= E-commerce identification and identification types =

Aspect of computer security

A whole new range of techniques has been developed to identify people since the 1960s from the measurement and analysis of parts of their bodies to DNA profiles. Forms of identification are used to ensure that citizens are eligible for rights to benefits and to vote without fear of impersonation while private individuals have used seals and signatures for centuries to lay claim to real and personal estate. Generally, the amount of proof of identity that is required to gain access to something is proportionate to the value of what is being sought. It is estimated that only 4% of online transactions use methods other than simple passwords. Security of systems resources generally follows a three-step process of identification, authentication and authorization. Today, a high level of trust is as critical to eCommerce transactions as it is to traditional face-to-face transactions.

==Identification, authentication and authorization==

===Identification===

It is a scheme established and maintained, whereby users are properly, consistently, effectively and efficiently identified before systems are accessed. An identity verification service is often employed to ensure that users or customers provide information that is associated with the identity of a real person.

===Authentication===

Authentication is verification of the identity of the entity requesting access to a system. It is the process of determining whether someone or something is, in fact, who or what it is declared to be. In private and public computer networks (including the Internet), authentication is commonly done through the use of logon passwords. Knowledge of the password is assumed to guarantee that the user is authentic. Each user registers initially (or is registered by someone else), using an assigned or self-declared password. On each subsequent use, the user must know and use the previously declared password. The weakness in this system for transactions that are significant (such as the exchange of money) is that passwords can often be stolen, accidentally revealed, or forgotten.

For this reason, Internet business and many other transactions require a more stringent authentication process. The use of digital certificates issued and verified by a Certificate Authority (CA) as part of a public key infrastructure is considered likely to become the standard way to perform authentication on the Internet.
Logically, authentication precedes authorization (although they may often seem to be combined).

===Authorization===

Authorization is the process of giving someone permission to do or have something. In multi-user computer systems, a system administrator defines for the system which users are allowed access to the system and what privileges of use (such as access to which file directories, hours of access, amount of allocated storage space, and so forth). Assuming that someone has logged into a computer operating system or application, the system or application may want to identify what resources the user can be given during this session. Thus, authorization is sometimes seen as both the preliminary setting up of permissions by a system administrator and the actual checking of the permission values that have been set up when a user is getting access. Logically, authorization is preceded by authentication. ).

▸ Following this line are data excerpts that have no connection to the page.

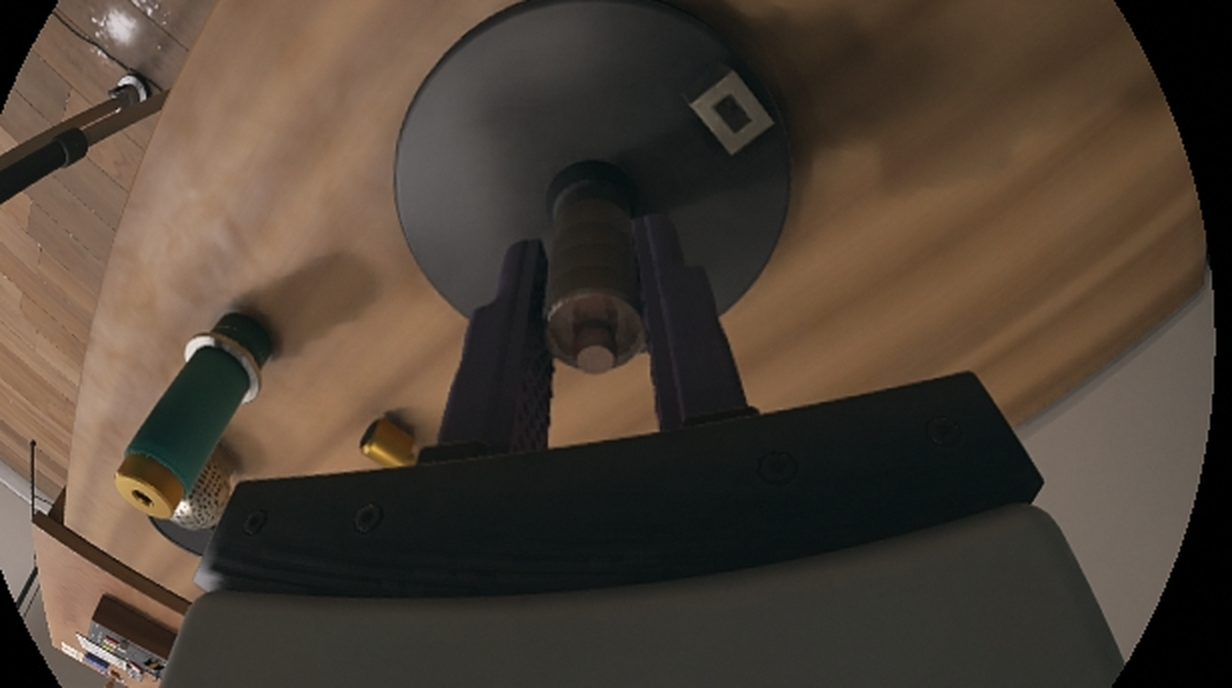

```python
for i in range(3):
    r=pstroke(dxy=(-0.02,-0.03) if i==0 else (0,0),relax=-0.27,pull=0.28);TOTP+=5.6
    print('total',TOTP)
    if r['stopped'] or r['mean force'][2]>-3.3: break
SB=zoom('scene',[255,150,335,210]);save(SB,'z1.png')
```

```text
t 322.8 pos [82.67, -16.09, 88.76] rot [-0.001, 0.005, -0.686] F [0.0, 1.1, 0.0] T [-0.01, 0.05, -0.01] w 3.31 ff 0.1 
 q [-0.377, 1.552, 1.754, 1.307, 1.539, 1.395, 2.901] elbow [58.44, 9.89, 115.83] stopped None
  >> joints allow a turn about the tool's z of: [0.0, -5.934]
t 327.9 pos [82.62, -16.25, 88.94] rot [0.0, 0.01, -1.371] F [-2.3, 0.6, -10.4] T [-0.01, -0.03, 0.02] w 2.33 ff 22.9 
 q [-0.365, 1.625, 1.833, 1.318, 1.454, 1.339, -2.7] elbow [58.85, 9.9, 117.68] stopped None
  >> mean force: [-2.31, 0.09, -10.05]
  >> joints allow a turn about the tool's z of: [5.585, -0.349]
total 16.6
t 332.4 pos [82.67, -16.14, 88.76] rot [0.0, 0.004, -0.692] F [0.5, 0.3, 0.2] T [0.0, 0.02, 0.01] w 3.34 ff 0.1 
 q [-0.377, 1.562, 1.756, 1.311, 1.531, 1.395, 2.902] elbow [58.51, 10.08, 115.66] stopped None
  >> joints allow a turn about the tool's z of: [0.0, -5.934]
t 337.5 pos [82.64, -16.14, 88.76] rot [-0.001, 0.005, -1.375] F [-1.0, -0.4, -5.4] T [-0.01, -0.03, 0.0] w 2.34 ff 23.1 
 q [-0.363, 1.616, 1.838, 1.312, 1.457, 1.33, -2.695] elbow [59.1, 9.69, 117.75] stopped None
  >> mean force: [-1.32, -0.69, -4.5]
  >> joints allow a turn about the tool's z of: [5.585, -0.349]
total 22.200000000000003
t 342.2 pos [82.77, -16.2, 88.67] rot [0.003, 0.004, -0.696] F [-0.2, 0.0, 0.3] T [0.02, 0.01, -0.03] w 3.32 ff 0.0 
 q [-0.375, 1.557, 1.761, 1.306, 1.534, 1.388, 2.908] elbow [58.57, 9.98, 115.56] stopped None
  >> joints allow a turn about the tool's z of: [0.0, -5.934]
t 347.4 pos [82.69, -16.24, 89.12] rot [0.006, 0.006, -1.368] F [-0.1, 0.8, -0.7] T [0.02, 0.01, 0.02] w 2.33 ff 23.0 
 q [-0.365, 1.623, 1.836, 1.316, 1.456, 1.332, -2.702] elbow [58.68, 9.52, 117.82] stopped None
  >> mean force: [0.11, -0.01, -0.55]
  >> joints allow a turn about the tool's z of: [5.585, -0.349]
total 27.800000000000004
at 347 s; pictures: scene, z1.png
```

==Types of ecommerce authentication==

- One-time password/Single sign on - It is process where a user's password and information is used for logon and then, becomes invalid after a set time.
- Two-factor authentication - This requires two forms of authentication before access can be granted to a user.
- Multi-factor authentication - Multi-factor authentication requires that the user uses a user id, password combined with any other form of authentication method as smartcard or biometric. Using this method decreases the likelihood that an unauthorized person can compromise your electronic security system, but it also increases the cost of maintaining that system.
- Electronic access card/Smart card - Smart card are credit card-sized plastic cards that house an embedded integrated circuit. They can be used in electronic commerce for providing personal security, stored value and mobility. At the functional level, smart cards can be categorised as either memory cards or microprocessor cards. Memory cards, such as disposable pre-paid payphone cards or loyalty card, are the most cheapest form of smart card. They contain a small amount of memory in the form of ROM (read only memory) and EEPROM (electrically erasable programmable read only memory). Microprocessor cards are more advanced than simple memory cards in that they contain a microprocessor CPU (central processing unit) and RAM (random access memory) in addition to ROM and EEPROM. The ROM contains the card's operating system and factory-loaded applications.
- Security token - It is an authentication device that has been assigned to a specific user by an appropriate administrator”. It uses what the user has such as, Passport, driver's license etc. to identify them. “Most security tokens also incorporate two-factor authentication methods to work effectively”.
- Keystroke dynamics - It is an automated form of authentication based on something the user does. It authenticates the user based keyboard typing pattern.
- Biometric - Biometric based systems enable the automatic identification and/or authentication of individuals. Authentication answers the question: "Am I who I claim to be?". The system verifies the identity of the person by processing biometric data, which refers to the person who asks and takes a yes/no decision (1:1 comparison). On the other hand, identification answers to the question: "Who am I?". The system recognizes the individual who asks by distinguishing him from other persons whose biometric data is also stored in the database. In this case the system takes a l-of-n decision, and answers that the person who asks is X, if her/his biometric data is stored in the database or that there is no match at all. Although the identification function should be regarded as distinct from authentication from an application perspective, often systems using biometrics integrate both identification and authentication functions, since the former is a repetitive execution of the latter.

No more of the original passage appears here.